Lessons Learned by a Pharma Marketer: A Case Study

I have always visualized data as a river rushing down a mountain pass with stones representing the seemingly small but collectively important answers to our toughest strategic questions. Many successful marketing campaigns are like the river, littered with slippery, strategic choices. But committing to walking across the river and choosing the stones carefully, before you put your foot down, can help brands meet regulatory requirements, succeed and maintain their sales sustainability.

Unlike the 1990s when our sales tools and messages were paper and analog based, pharma is enjoying a digital renaissance as massive amounts of data are accumulated—in provider offices, ERs and hospitals. “Big Data” provides marketers with the ability to make strategic adjustments in real time with pinpoint accuracy. Perhaps the most important thing marketers must do when building a wellness program is to collect Big Data.

A few years ago, our marketing team developed an eye care wellness program to engage, educate and empower patients to visit their healthcare professional. We needed to develop a campaign that fulfilled three criteria: 1) build an unbranded program; 2) one that must assist with quality ratings tied to Medicare; and 3) impact the budget minimally. How did we get patients to access and use it? Our answer was digital since it provided the scalability and mobility options we needed within budget.

Sometimes a marketer’s biggest obstacles to launching a program are internal; this was the case initially as we began to develop our wellness program. Executing a campaign that was exclusively digital can be uncomfortable for finance and leadership groups.

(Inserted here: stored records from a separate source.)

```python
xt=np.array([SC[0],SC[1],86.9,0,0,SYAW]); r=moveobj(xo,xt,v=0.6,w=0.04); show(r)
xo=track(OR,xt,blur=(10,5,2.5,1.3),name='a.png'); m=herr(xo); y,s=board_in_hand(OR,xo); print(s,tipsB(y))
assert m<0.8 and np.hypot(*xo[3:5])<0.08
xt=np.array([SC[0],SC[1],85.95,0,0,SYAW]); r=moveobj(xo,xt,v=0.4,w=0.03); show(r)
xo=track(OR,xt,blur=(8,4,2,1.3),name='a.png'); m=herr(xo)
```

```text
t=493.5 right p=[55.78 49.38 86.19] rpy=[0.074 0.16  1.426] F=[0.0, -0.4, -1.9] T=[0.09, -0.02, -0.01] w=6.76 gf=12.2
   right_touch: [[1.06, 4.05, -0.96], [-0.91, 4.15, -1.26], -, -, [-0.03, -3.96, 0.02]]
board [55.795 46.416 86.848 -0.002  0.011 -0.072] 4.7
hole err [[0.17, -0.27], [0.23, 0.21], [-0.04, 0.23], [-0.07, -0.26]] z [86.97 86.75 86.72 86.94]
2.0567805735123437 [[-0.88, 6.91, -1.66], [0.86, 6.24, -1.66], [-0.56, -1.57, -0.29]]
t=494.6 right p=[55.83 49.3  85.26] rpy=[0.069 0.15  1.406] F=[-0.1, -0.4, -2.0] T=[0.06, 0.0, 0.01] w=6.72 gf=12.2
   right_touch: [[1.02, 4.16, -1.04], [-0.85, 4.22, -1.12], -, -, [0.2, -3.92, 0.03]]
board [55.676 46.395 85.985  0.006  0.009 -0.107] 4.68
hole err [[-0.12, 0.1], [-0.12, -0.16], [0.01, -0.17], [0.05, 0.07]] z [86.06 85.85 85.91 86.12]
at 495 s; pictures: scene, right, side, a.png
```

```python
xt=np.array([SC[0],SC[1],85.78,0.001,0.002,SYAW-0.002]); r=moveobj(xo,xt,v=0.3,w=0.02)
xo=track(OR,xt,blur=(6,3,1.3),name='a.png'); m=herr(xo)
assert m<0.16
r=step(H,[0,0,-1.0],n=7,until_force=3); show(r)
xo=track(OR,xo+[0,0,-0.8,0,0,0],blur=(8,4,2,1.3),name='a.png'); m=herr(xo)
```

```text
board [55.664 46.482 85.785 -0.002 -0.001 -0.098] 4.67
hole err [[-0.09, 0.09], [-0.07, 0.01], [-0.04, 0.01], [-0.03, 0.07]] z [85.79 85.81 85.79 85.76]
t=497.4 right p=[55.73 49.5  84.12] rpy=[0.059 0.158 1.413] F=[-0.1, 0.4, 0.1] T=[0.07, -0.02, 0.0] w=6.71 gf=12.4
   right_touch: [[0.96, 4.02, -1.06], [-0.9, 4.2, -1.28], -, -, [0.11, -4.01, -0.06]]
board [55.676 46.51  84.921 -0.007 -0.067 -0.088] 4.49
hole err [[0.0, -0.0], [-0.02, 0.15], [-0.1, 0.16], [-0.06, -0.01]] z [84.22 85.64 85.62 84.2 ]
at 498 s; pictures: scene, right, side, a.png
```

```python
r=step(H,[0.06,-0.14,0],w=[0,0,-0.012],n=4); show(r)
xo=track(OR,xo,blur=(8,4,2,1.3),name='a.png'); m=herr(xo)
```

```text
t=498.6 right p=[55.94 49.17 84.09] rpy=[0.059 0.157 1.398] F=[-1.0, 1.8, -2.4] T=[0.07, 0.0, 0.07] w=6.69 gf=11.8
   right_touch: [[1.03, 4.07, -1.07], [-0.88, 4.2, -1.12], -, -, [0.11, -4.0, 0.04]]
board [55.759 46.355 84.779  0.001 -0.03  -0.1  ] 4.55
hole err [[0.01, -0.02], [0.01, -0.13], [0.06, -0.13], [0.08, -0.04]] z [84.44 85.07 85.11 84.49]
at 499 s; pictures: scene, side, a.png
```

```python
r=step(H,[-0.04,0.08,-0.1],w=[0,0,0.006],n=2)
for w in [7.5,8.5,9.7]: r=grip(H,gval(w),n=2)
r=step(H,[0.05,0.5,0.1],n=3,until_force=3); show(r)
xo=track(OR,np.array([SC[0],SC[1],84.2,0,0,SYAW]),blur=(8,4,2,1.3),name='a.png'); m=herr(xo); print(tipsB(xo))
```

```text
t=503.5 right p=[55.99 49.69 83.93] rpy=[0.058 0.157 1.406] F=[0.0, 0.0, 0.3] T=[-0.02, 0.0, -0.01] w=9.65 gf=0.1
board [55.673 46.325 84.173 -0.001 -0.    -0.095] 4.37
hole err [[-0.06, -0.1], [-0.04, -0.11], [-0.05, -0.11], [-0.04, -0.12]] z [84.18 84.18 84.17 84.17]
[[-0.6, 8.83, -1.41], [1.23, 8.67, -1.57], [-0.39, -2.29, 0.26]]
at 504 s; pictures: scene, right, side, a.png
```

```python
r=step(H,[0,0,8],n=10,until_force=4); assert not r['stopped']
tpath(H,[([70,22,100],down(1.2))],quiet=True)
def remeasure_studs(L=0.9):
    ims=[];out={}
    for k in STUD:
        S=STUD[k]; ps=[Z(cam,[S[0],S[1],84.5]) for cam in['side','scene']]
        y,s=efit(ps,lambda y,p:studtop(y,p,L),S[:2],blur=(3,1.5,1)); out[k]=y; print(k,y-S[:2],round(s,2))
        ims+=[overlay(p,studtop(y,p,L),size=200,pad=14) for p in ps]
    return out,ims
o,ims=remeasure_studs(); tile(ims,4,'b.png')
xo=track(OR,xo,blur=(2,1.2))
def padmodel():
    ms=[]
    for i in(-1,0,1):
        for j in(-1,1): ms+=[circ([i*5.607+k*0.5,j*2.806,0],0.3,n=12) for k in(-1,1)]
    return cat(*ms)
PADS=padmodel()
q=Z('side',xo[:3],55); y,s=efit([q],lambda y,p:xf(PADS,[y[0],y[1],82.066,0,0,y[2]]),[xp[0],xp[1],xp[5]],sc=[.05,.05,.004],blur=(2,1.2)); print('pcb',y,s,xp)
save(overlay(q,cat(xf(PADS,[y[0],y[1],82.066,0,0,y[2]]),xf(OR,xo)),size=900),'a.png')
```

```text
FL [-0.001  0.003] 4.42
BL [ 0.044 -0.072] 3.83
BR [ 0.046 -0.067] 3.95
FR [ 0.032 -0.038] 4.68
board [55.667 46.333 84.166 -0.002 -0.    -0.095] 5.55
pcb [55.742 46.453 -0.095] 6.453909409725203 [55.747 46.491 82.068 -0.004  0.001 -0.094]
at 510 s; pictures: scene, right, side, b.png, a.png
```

As with most traditional companies, certainties and solid return on investment analyses were required. So we created reporting dashboards to reassure internal leadership groups that the river was flowing in the right direction.

Review Regulatory from Start to Finish

We also had to overcome regulatory and compliance misunderstandings to even begin the project. The main regulatory concern was ensuring that all videos, apps and brochures consistently supported eye care and did not wander into unrelated disease areas.

One significant regulatory hurdle came up during the development of the smartphone app, which was created as a patient empowerment application to encourage patients to visit their healthcare provider. The app embodied the foundation of our wellness platform and was pivotal to our success.

The challenge: Explaining to our regulatory and compliance committee that the mobile app was neither a toy nor a diagnostic tool. If the app were taken too seriously as a diagnostic tool, it would raise regulatory concerns. If it were viewed as a toy, it would not be used. We overcame this challenge by having an internal eye care physician provide guidance on its development, improve the layout and support us throughout the regulatory process. Moreover, we learned firsthand how important an expert advocate can be in overcoming regulatory concerns and alleviating issues before they derail your project. By conducting regulatory concept reviews and leveraging expert guidance from genesis throughout every development phase, we eased concerns and secured every milestone. Feedback was overwhelmingly positive, and the program provided information, hope and engagement to many patients.

However, we stepped on a slippery stone and took a slight spill. There was one question we missed: How to effectively measure our progress and, if needed, change course in real time. Without this critical data, we were uncertain about the program’s sustainability and could not provide a clear answer to senior leadership. So a plan is now in place to re-build the wellness program with an analytics-based, data-generating engine. Someday, data from the wellness program will shed greater light on its success and sustainability. It will also shine light on the sure steps forward and where the slippery stones may lie.